Remember that tax laws can change on a year-to-year basis. If you aren’t sure about the rules for this year, consider speaking to a CPA or other tax professional.
Mortgage Tax Deduction Restrictions
Keep in mind that most deductions only apply for homeowners who itemize their deductions. This means adding up all the individual deductions you qualify for and deducting them from your taxable income. You may choose to itemize your deductions or take the standard deduction. The standard deduction is a single deduction that anyone can claim, no questions asked. The standard deductions for 2019 are as follows:
- $12,200 for single filers
- $24,400 for married couples filing jointly
You cannot deduct things like interest and mortgage points if you take the standard deduction.
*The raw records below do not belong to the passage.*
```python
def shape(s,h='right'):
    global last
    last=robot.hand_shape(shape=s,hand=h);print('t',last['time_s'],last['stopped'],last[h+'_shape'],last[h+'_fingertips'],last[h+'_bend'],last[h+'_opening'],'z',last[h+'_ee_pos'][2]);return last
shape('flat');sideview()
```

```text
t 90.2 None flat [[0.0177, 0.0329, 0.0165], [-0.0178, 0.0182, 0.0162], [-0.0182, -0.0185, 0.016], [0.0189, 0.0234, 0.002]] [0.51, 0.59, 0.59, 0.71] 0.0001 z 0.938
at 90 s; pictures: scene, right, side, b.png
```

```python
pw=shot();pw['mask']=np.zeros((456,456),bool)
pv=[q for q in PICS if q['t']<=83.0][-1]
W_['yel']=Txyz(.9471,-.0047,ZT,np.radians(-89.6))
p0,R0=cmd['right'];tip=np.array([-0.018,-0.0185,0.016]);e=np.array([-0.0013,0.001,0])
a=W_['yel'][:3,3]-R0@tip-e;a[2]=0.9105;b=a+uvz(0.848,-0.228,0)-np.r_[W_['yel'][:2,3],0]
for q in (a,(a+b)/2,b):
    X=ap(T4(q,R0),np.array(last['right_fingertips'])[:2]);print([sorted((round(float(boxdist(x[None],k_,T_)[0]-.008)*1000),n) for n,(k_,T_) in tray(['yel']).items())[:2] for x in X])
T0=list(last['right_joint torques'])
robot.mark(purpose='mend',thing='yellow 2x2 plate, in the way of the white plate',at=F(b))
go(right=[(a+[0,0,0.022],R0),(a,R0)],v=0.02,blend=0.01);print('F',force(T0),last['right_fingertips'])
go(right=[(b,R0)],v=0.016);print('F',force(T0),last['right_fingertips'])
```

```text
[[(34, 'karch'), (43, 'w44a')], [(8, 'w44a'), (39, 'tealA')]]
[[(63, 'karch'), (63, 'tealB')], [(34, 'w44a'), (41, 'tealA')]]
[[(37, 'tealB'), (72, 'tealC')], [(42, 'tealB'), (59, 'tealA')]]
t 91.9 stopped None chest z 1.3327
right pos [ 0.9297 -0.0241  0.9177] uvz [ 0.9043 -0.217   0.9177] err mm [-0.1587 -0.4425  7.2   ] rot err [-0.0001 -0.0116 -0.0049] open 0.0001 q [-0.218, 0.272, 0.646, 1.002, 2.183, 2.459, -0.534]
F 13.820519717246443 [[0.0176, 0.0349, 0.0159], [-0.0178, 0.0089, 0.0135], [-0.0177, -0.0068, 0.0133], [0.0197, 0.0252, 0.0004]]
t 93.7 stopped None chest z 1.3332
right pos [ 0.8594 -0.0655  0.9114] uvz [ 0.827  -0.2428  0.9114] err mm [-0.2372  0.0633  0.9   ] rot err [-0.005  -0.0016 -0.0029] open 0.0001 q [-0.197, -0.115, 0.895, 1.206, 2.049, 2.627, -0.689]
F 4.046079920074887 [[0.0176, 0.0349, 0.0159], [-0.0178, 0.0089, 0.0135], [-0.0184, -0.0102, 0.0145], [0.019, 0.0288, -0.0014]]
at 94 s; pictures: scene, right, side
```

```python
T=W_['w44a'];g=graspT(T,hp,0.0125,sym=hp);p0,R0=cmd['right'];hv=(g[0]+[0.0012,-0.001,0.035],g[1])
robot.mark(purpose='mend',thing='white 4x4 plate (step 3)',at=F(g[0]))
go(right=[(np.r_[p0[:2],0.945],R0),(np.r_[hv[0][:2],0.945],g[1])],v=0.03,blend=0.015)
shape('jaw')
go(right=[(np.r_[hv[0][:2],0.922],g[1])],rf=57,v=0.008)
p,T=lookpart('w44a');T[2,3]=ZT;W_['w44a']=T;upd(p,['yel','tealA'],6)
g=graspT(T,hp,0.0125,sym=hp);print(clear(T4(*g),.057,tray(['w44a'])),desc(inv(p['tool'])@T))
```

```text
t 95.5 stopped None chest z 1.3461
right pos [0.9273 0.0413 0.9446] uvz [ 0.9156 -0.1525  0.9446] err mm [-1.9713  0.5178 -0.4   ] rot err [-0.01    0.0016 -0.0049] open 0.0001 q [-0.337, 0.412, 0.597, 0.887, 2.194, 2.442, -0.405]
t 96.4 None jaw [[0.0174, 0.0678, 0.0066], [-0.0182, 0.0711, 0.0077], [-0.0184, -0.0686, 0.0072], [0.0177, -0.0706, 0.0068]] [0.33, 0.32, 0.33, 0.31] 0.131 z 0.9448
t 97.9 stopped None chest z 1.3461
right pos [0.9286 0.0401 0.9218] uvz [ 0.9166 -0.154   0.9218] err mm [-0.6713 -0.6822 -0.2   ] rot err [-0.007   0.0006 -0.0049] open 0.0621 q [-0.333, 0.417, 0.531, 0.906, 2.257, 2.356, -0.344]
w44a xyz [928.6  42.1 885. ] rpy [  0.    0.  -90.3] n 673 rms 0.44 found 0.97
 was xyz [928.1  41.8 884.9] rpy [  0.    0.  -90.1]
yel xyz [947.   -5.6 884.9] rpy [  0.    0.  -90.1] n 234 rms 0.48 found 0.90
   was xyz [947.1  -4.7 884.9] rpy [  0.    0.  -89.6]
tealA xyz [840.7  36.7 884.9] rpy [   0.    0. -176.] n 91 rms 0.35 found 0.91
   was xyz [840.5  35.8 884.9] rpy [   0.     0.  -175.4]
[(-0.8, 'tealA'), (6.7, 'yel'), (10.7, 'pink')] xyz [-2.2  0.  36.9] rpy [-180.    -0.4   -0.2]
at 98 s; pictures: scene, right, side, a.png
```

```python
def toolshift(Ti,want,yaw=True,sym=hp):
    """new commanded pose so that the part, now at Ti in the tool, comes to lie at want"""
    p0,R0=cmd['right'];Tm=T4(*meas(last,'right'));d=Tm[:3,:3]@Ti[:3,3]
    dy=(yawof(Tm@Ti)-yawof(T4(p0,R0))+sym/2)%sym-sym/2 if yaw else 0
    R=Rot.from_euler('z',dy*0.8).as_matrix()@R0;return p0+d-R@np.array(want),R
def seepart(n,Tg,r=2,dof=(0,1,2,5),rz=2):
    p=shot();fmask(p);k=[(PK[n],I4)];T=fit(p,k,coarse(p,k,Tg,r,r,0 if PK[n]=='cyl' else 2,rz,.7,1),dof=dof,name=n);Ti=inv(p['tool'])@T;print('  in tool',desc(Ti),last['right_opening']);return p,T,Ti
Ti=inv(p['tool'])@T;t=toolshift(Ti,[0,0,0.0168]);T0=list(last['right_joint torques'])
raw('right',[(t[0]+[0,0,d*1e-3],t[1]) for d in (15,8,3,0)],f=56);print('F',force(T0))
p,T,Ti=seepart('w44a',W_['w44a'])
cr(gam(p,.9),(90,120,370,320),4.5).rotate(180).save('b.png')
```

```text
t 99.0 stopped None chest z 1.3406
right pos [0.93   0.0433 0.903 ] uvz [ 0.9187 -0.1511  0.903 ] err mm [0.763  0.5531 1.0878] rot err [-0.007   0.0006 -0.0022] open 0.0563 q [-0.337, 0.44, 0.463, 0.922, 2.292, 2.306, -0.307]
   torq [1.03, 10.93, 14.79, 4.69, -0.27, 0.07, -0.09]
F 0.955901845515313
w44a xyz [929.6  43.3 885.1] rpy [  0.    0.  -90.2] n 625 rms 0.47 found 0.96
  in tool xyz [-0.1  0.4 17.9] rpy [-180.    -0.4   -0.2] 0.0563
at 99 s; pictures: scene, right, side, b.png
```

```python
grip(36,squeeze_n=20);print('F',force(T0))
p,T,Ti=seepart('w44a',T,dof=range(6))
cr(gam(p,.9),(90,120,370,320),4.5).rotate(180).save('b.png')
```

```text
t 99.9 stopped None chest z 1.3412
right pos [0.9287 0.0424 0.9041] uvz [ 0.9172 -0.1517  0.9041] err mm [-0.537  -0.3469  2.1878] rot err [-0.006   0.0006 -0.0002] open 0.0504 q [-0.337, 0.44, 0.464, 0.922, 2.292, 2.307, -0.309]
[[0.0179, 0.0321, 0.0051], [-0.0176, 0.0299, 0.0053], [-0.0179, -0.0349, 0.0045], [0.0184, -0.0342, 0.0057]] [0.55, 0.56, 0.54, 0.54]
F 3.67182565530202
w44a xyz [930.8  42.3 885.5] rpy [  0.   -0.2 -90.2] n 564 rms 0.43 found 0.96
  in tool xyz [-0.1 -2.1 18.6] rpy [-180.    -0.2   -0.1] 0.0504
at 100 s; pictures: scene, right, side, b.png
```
This rule applies for both primary residence refinances as well as investment property deductions.
A deduction is a subtraction you can claim on your federal taxes that reduces your tax burden. There are a number of tax deductions that you can take advantage of if you refinance a mortgage loan. You can deduct the full amount of interest you pay on your loan in the last year if you did a standard refinance on a primary or secondary residence. You can only deduct 100% of your interest if you take a cash-out refinance, particularly if you use the money for a capital home improvement. Otherwise, you can only deduct the percentage of interest you paid on your original loan balance.
You can also deduct your discount points and any closing costs you pay toward a refinance on an investment property. You must spread these costs over the total term of your refinance and can only deduct these expenses if you itemize your deductions.